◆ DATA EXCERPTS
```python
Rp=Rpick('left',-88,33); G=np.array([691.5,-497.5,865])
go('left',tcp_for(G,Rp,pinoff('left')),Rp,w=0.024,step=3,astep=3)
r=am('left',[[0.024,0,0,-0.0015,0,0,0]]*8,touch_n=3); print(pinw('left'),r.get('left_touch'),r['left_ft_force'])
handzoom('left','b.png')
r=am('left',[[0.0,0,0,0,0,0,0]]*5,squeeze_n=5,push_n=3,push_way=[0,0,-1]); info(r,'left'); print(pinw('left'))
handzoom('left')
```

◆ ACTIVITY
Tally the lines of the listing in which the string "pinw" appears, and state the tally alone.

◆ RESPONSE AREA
2